Cevap: Küresel krizin kökü olan en merkezi nokta, kendilerini birbirinden uzaklaştıran insanlardadır. Bilgisayarlarımızın karşısında oturup çocuklar gibi oyunlar oynuyoruz ve başka hiçbir şey yapmıyoruz.

Bizi genel krizden ancak birbirimize iyi güçlerle yaklaşmanın kurtarabileceğini anlamamız lazım. Yani bu, insanların birbirlerinden uzaklaşmaları, herkesin bir çeşit koza içinde olma arzuları ve başka hiçbir şey hakkında düşünmemeleri veya endişelenmemeleri krizidir.

Soru: Neden insanlar gerçekten bir kriz olduğunu hissetmiyorlar? Hafife mi alınıyor? Örneğin, aşırı üretimdeki krizi değerlendirebilirim. Dükkâna gidip boş rafları görürüm. Oysa karşılıklı ilişkilerdeki kriz bir şekilde insandan gizlenmiştir. Arkasında ne olduğunu ya da ne kadar ciddi olduğunu anlamıyoruz.

Cevap: İnsanlar icat ettikleri “oyuncakların” tuzağına düşerler. Oyunlara olan ilgileri onları gerçek sorunlarından uzaklaştırır. Bu nedenle, bir yandan insanlık ilerliyor gibi görünse de, diğer yandan da ölüyor. Her şey bu durumun kötülüğünün farkındalığında yatmaktadır.
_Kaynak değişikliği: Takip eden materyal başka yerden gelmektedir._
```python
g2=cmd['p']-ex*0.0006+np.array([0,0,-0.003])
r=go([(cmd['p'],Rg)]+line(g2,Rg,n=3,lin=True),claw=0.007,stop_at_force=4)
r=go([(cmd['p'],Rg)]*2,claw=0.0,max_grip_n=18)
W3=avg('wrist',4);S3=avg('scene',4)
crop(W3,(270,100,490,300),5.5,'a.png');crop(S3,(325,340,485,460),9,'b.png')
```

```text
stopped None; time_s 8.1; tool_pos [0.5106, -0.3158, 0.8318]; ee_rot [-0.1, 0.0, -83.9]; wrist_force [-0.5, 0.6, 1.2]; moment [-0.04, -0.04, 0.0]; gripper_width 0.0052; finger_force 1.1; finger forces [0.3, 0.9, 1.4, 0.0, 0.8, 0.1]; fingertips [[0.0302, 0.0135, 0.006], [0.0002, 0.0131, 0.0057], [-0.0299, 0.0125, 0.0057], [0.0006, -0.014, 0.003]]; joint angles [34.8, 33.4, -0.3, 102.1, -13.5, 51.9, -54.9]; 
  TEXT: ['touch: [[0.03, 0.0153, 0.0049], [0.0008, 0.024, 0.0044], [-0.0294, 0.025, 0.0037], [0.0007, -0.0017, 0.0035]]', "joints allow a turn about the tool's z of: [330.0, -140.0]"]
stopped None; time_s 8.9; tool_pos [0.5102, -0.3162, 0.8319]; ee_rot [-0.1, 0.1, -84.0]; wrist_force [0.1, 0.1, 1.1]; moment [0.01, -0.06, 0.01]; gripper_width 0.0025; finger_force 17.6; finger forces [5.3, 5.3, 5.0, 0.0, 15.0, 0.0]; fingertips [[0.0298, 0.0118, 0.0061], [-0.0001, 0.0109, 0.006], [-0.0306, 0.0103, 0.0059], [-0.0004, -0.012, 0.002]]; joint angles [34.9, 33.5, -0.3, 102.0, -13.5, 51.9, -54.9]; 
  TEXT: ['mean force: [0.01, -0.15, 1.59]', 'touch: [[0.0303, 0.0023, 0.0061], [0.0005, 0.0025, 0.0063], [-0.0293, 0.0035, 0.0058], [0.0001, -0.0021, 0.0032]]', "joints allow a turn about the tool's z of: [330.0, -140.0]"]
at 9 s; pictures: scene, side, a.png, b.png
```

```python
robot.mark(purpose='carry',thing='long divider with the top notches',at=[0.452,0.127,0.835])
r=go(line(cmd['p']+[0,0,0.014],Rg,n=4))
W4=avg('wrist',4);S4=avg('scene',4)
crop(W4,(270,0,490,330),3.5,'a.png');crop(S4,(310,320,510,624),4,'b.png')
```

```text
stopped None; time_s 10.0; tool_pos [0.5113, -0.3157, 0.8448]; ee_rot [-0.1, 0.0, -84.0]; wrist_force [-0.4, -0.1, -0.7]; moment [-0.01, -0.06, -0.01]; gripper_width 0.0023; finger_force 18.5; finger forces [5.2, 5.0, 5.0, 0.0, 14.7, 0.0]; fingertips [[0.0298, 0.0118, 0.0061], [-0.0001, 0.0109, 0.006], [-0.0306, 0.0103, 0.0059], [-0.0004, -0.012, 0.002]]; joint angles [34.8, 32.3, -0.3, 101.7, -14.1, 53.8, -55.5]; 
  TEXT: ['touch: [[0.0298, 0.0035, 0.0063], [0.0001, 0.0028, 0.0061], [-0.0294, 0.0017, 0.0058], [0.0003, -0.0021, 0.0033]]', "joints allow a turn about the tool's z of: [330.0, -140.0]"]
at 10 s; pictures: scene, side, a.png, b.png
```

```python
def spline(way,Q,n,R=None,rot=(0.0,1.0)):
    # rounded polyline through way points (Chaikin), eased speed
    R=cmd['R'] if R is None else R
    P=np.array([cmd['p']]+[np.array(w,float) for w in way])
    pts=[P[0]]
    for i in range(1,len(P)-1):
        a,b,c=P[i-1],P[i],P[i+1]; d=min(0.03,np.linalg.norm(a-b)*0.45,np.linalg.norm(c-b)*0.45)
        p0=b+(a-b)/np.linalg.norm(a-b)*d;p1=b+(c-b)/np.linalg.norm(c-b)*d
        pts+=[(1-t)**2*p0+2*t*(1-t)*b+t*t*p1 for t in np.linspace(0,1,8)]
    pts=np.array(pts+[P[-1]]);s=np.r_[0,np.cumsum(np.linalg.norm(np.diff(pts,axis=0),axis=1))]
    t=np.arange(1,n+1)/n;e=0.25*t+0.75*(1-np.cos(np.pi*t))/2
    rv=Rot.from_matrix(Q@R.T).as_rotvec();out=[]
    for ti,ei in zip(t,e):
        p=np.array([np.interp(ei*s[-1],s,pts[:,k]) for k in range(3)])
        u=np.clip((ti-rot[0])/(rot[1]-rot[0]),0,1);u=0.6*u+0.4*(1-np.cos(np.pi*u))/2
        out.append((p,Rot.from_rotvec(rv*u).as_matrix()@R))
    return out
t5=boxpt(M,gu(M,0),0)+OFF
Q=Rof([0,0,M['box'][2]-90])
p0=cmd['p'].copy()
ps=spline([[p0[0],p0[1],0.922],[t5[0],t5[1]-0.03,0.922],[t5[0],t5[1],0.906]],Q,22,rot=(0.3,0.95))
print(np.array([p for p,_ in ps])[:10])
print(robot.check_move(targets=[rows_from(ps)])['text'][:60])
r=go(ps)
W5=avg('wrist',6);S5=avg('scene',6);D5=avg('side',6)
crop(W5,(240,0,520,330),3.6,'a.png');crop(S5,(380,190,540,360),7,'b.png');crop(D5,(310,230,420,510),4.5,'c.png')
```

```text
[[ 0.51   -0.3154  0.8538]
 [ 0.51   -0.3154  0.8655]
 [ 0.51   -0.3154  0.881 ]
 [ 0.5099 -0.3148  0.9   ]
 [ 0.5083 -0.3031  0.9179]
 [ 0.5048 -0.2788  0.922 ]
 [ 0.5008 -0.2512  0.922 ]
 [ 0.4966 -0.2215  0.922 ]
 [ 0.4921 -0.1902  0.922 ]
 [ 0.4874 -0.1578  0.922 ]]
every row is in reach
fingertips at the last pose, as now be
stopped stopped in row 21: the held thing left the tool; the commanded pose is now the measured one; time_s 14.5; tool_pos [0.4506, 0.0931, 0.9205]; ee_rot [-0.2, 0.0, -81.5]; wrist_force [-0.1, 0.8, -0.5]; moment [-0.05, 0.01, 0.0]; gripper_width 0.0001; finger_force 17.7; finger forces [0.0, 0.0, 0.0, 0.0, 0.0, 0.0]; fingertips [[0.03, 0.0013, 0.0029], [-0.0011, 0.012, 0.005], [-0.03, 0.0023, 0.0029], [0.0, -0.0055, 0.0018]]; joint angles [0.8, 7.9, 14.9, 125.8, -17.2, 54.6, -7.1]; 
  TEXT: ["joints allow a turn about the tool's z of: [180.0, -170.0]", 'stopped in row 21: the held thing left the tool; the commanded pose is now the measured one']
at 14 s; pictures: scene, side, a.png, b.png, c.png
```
Bu arada bizler, sadece herkesi yöneten ve kontrol edenlerin dipsiz ceplerini dolduruyoruz.

Gelecekte iyi bir şey görmüyorum. Bütün bunların neye yol açacağını insanlara açıklamamız gerekiyor. Bu, yalnızca biriktirdiğimiz ve onlara teslim ettiğimiz her şeyi denize atmak için, bizi harcayarak kendilerini nasıl zenginleştireceğimizi düşünen kendi düşmanlarımız için çalıştığımız çok acı ve uzun bir yolculuğun farkına varmak anlamına gelecektir. Kötü insan egoizmi bu şekilde işliyor.

Egoizmimizin kötülüğünü fark etmek ve bunun tek kötülük olduğunu anlamak gerekir. O zaman ondan nasıl kurtulacağımız hakkında konuşabiliriz.

İçsel Kargaşa

Peygamberler, Yeşu, 24:6:Ve Ben atalarınızı Mısır’dan çıkardım ve siz denize geldiniz; ve Mısırlılar savaş arabaları ve atlılarla, atalarınızı Kızıldeniz’e kadar kovaladılar.

İsrail’in çocukları, egoizmlerinin üzerine çıkmayı, Firavun’un hüküm sürdüğü Mısır’dan çıkıp egonun gücünün ortadan kalktığı bir duruma geçmeyi başardılar, ancak hala ihsan etme niteliği yoktu. Bu, sadece Sina Dağı’nda Tora’yı aldıktan sonra ortaya çıkar.

Bununla birlikte, zaten Firavun’un yönetimi altında olduklarını ve Mısır (İbranice Mitzraim’de – kötülüğün yoğunlaşması) olarak adlandırılan egoist arzular ile diğer tüm nitelikler arasındaki sınırı geçmeye hazır oldukları duruma ulaştıklarını hissederler.

Soru: Bu arzular neden onların peşinden koşuyor?

Cevap: Her şey bir insanın içinde olur. İlk olarak kendine şunu sormaya başlar: “Neden Mısır’dan çıkıyorum? Nasıl yaşayacağım?” Arzuların yerine getirilmesi gerekir. Onları ne ile doldurmalıdır?

İkincisi, Firavun ayrıca, üst güçle bağ kurdukları için ondan kaçan İsrailoğulları pahasına yaşar. Onlar olmadan var olamaz ve genel olarak onlar da onsuz var olamazlar. Bizler burada birbirlerine ne kadar bağımlı olduklarını anladıkları, geçici bir alan elde ederiz.